We have been undertaking retudies for some time now and thinking about the need to revisit classic studies as part of our sociological analysis. Here is the introduction to a paper we have been working on and need to finish soon.
John Goodwin and Henrietta O’Connor
Following our various journeys in and around numerous past/historical/legacy school to work transition projects, from the 1960s through to the 1980s, we have developed a broader interest in the history of ‘youth studies’. More precisely the restudies we have initiated has necessitated us developing some understanding of the genesis of those particular legacy projects and, as a consequence, we have been introduced to a wide range of researchers and writers who all have contributed to the field of youth studies during the last sixty or so years. The need to revisit what had been done before was important in aiding our understanding and appreciation of the nexus of inter-relationships in which these legacy projects were developed, funded, operationalised, researched and disseminated. In so doing we have been exposed to a range of studies previously unknown to us and, we suspect, which have now simply become obscured by the passage of time for many others.
For us these dusty book jackets of ‘studies past’ hide a veritable treasure trove of what was once ‘state of the art’ research on the sociology of youth, and what constituted youth studies, but which is now largely forgotten or just simply ignored. Yet this seems both wasteful and saddening as there is so much still to learn from legacy research and there are so many studies which deserve to be revisited or reconsidered. The fact that they are not, and that such legacy studies are so readily overlooked is, we would argue, problematic for a number of reasons. First, the process of ‘disregarding’ is part of a broader tendency that assumes that all that legacy studies, and associated research monographs contain, are ‘old’ not only in a chronological sense but also in terms of their utility i.e. that these studies have nothing ‘new’ to articulate of offer that is not already known. This relates to the dominant progress model of scientific knowledge that undergirds much of social scientific research – a model of research which posits that knowledge is a linear product that ‘flows’ in one direction towards greater ‘clarity and truth’, with each discovery building upon the last. Dunning and Hughes (2013:126) illustrate this approach by evoking Elias’s metaphor of swimmers diving into the ‘stream of knowledge at particular times and places’. The stream of knowledge ‘flows’ yet the dominant trend is to view the place we ‘dive in’ as the point from which all advancements originate. What about the accumulated knowledge downstream? As such a re-reading of any text, be it five years old or fifty-five years old, has the potential of offer new and original insights or to prompt new thinking when the ideas the contained within are considered via a ‘contemporary lens’ or are reconsidered in the ‘present context’. Indeed, these legacy studies, as with other materials that document social life, have ‘considerable value as both the subject and object of subsequent research’ (Hughes and Goodwin 2014: XX).
Second, again as we have argued elsewhere, the overlooking of past youth studies is not simply a process of moving on but is also reflective of the ‘fetishisation the present’. This is something particularly relevant in the context of youth studies which, as a subject matter, almost lends itself to a prioritisation of ‘contemporary’ issues at the expense of all else. Yet such an approach implies that the ‘here and now’, or the issues of contemporary youth are somehow hermetically sealed off from what went before. Or more problematic what ‘issues’ there are – be it youth unemployment, youth culture/subculture – emerged out of nowhere. Such an epistemological fallacy prompts us to consider more and more ‘what is now’ rather that how did we get here/how did this come to be? Yet discussions and explanations are narrowed if youth studies research remains focused only ‘…on contemporary problems. One cannot ignore the fact that every present society as grown out of earlier societies and points beyond itself to a diversity of possible futures’ (Elias 1985: 226).

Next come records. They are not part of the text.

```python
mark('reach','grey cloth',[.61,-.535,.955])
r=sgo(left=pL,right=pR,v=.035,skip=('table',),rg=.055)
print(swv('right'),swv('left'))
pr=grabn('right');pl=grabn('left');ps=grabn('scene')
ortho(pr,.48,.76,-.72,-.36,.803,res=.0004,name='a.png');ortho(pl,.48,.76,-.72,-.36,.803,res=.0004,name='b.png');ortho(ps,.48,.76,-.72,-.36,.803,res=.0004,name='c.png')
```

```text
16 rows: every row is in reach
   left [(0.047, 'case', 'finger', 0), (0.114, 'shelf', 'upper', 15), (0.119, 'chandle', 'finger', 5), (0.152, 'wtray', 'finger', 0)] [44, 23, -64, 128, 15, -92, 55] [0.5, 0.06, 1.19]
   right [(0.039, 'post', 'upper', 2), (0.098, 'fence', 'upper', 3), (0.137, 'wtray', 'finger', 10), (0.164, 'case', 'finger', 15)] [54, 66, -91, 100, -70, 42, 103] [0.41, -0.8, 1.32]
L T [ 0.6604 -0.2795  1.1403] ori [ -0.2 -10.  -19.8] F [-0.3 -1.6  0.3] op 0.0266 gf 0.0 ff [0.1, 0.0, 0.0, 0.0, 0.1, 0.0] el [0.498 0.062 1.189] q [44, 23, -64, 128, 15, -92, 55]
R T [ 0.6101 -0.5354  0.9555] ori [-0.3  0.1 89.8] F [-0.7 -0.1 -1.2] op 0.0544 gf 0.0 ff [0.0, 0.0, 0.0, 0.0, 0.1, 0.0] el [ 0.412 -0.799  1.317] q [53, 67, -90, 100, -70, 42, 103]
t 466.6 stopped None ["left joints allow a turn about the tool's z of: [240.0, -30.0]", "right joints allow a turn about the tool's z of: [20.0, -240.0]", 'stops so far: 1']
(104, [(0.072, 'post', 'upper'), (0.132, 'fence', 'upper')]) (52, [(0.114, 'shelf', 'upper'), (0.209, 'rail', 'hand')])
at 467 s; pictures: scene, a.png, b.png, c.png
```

Finally, unless past research has attracted the sobriquet of ‘classic’ then for many it is simply not worth bothering with. Why re-read it? However, who is it that determines what is or becomes classic study (or otherwise) in social science research? Of course there are those studies that have moved debates and ideas forward, or have operationalized ground-breaking research designs or where findings have significantly shaped subsequent research agendas for many years to come. Yet these are often value judgements. However well intentioned or deserved in some respects the ‘classic’ tag may be unhelpful in that it could detract from those perfectly useful ‘other’ studies which still have a great deal to offer studies of youth. This is no way meant to detract from ‘classic’ studies but to simply suggest that the broader oeuvre of youth research may have considerably more of value to offer and studies, be it from ten, twenty or even fifty years ago should not be always readily dismissed, disregarded or diminished purely because it isn’t ‘new’ or ‘newsworthy’.